Chlorine is not used because its the safest or even the most effective means of treatment, its used because it is the cheapest means of treatment. In spite of all our technological advances over the 100 years we still essentially pour bleach into our water before we drink it. The long term effects of chlorinated drinking water have just recently been documented. It is not uncommon to find more chlorine in tap water than is recommended safe for a swimming pool." (Source)

It poses a problem for me because I have sworn off bottled water (for the most part) due to the enormous strain of millions of bottles on our landfills. I was buying Aquafina, which is processed by reverse osmosis, which filters out most things including chlorine. What kind of water do you drink, even if you don't have a thyroid problem?


  1. Insane isn't it? We are actually hoping to get a grant to help my sister get a water filtration system for her house. She's battling stage 4 pancreatic cancer.. and the effects of "city water" is huge. You not only absorb it when you consume it.. but also bathing in it. Right now all the water she uses is distilled.. ALL the water.. for washing anything, bathing, drinking, etc.

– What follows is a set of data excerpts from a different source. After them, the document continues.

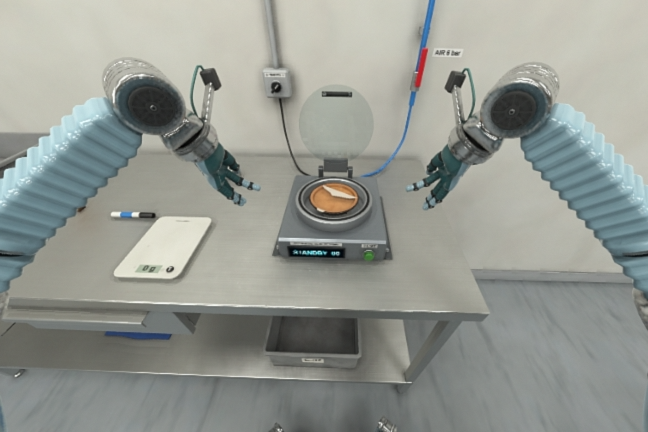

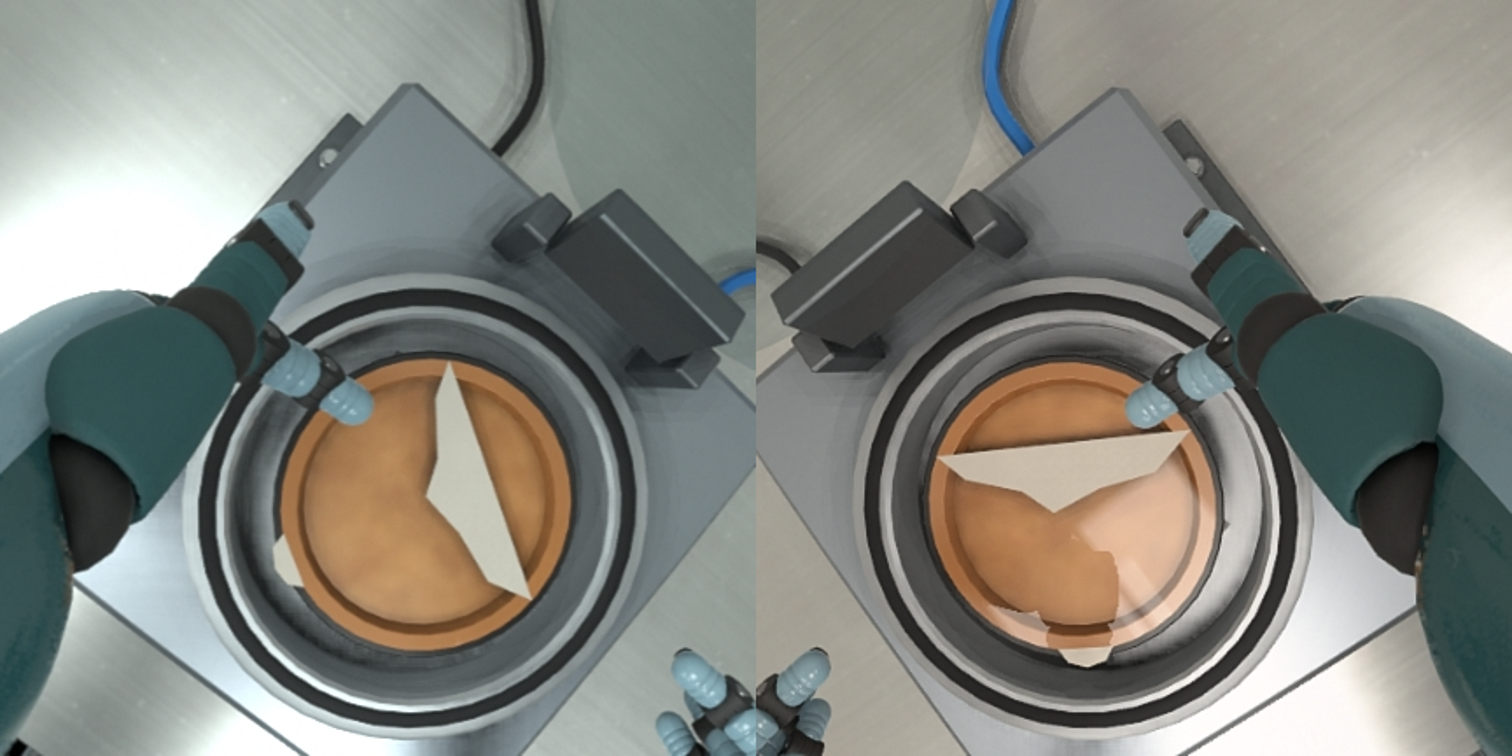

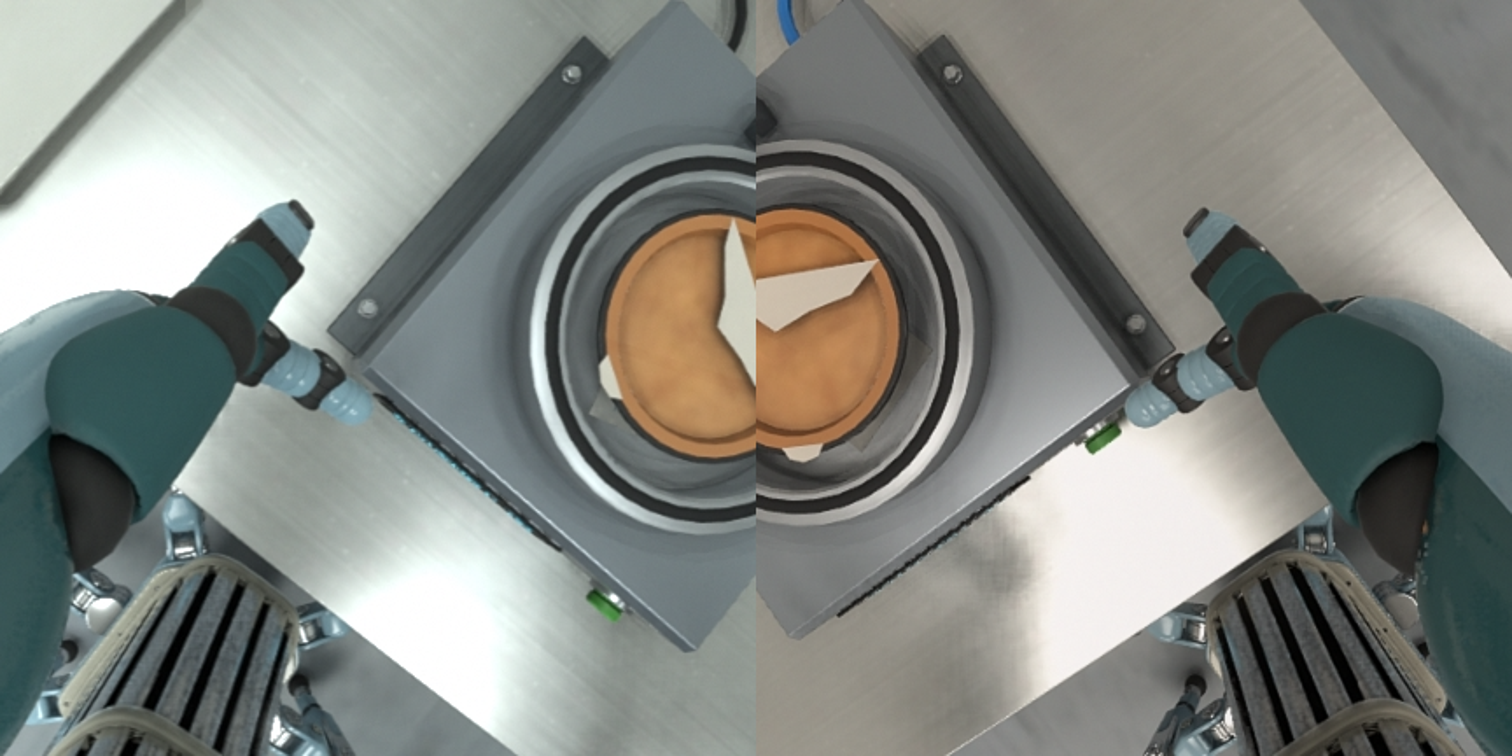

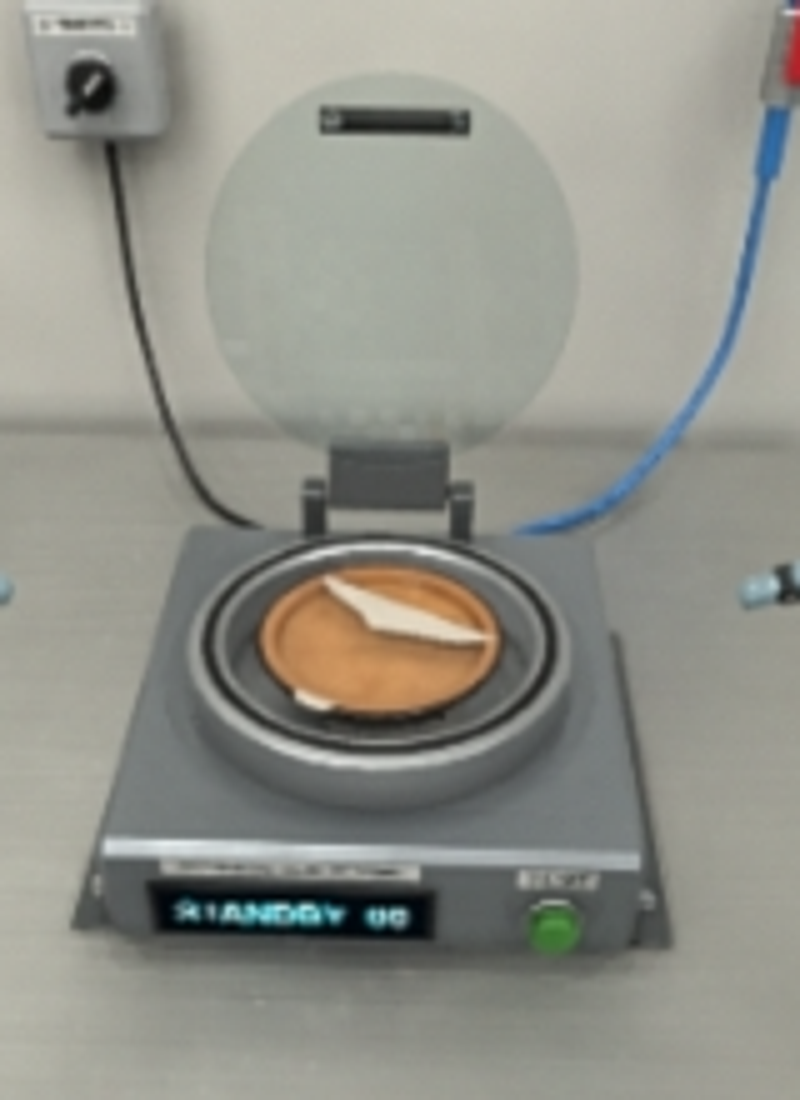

    A lot of this stuff isn't in the forefront of one's attention, until something goes wrong. Then it is a big wake up call and you realize how polluted our environment really is.

    Good luck with your thyroid.. now maybe your efforts to be healthier will be more fruitful!

  2. Thanks, Anne. Yes, it's one of those 'overlooked' facts that affect us all. Some areas are now using chloramine instead of chlorine because it's cheaper. It doesn't air out after sitting for 24 hours (or forever) like chlorine.

    I wrote about chlorinated shower water in the early days of this blog. Might be under 'Potable Water' label.

  3. Yep. After me and hubby moved to Philadelphia and drank the city water there for a couple of years we both 'mysteriously' became hypothyroid. We were getting the double whammy of chlorine and fluoride. Now we don't use fluoridated toothpaste, have a shower filter that removes the chlorine, and drink reverse osmosis water.

  4. I have to thank you again for your thoughtful and well-written articles. Thank you for making this type of information available and "consumable" by your readers. As I am also hypothyrodic and trying to manage my condition without medication, this has given me a lot to think about. Keep up the good work!

  5. Thanks. I'm always pleased if anyone else gets something from my posts!